For many years, I have been irritated by Americans describing the United States as a “Christian” nation. In more recent times, that designation, which a slim majority of citizens has always believed to be true and accurate, has caused increasing friction with religious and non-religious minorities, such as Muslims (not to mention the Anti-Semitism that has pervaded our society since the beginning).
Those who cling most tenaciously to the Christian nation ideal often credit the Founding Fathers with establishing this bastion of Christianity. Having recently read H.W. Brands excellent biography of Ben Franklin (The First American, Anchor Books, 2000), I can state categorically that the man who published Poor Richard’s Almanac never subscribed to the kind of thinking that echoes today among the “God, guns, and guts” crowd.
Over the years, I wondered how Christianity became so thoroughly welded to American nationalism, how God got on our money and into the Pledge of Allegiance. Now, thanks to Princeton history professor Kevin M. Kruse and his op-ed piece published in the Sunday New York Times (3/15/15), I have a much better understanding. Kruse’s article (drawing on his most recent book: One Nation Under God) argues that “back in the 1930s, business leaders found themselves on the defensive. Their public prestige had plummeted with the Great Crash; their private businesses were under attack by Franklin D. Roosevelt’s New Deal from above and labor from below.”
According to Kruse, American business leaders mounted an all-out offensive to win back the hearts and minds of consumers.
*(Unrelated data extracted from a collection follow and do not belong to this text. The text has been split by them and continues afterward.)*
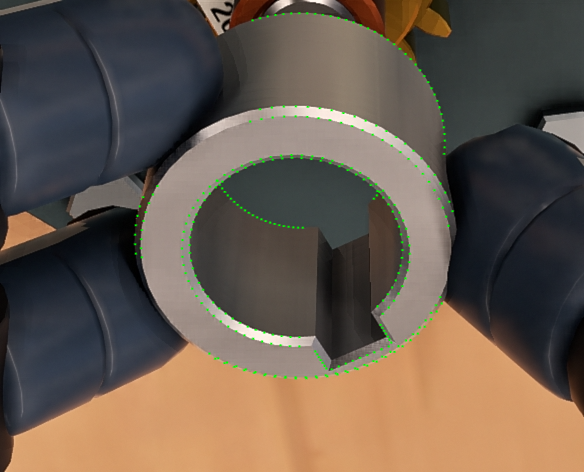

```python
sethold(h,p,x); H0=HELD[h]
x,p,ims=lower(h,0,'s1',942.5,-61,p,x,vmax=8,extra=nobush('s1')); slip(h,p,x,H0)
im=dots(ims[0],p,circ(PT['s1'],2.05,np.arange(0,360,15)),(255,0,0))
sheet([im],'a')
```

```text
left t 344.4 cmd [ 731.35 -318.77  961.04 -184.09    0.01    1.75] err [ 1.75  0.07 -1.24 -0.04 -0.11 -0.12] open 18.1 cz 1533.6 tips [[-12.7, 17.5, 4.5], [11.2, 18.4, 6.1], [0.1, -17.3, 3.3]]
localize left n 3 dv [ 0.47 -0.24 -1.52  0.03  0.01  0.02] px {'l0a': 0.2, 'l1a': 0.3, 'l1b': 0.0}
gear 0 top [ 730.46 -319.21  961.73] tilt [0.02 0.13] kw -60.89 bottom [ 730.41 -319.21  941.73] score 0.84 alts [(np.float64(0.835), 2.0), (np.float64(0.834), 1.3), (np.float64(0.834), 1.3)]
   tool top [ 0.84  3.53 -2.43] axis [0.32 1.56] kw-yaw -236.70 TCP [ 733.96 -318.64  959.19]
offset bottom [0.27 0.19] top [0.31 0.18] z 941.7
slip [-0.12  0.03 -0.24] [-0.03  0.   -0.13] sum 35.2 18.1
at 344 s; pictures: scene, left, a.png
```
They took the fight to the courts, statehouses, and even the streets, but they really struck pay dirt when they mounted a PR campaign led by willing ministers of the cloth (the Christian cloth, mind you.) Kruse credits three clergyman in particular–Rev. James Fifield, Rev. Abraham Vereide, and ultimately Rev. Billy Graham– with linking arms with big business–men like J.C. Penney and Harvey Firestone–to convince good Christians that Roosevelt and his cronies were infecting the nation with “creeping socialism.” According to Kruse, Fifield told believers to ignore New Testament warnings about the “corrupting nature of wealth. Instead, he paired Christianity and capitalism against the New Deal’s ‘pagan statism.'”
Fifield, Kruse tells us, grafted capitalism to Christianity with the words “freedom under God.” Rev. Vereide gave us what we know today as national prayer breakfasts where the wealthy and powerful vie to see and be seen, convinced the House and Senate to hold prayer meetings “in order that we might be a God-directed and God-controlled nation,” and began bestowing a Christian blessing on Supreme Court justices. Apparently some justices were more than up for it. Kruse quotes Justice Tom C. Clark as saying, “No country or civilization can last unless it is founded on Christian values.” Graham recruited members of Congress to usher at his evangelistic meetings, held religious services on the Capitol steps and eventually proclaimed: “If I would run for president of the United States today on a platform calling people back to God, back to Christ, back to the Bible, I’d be elected.” So much for religious pluralism in the United States.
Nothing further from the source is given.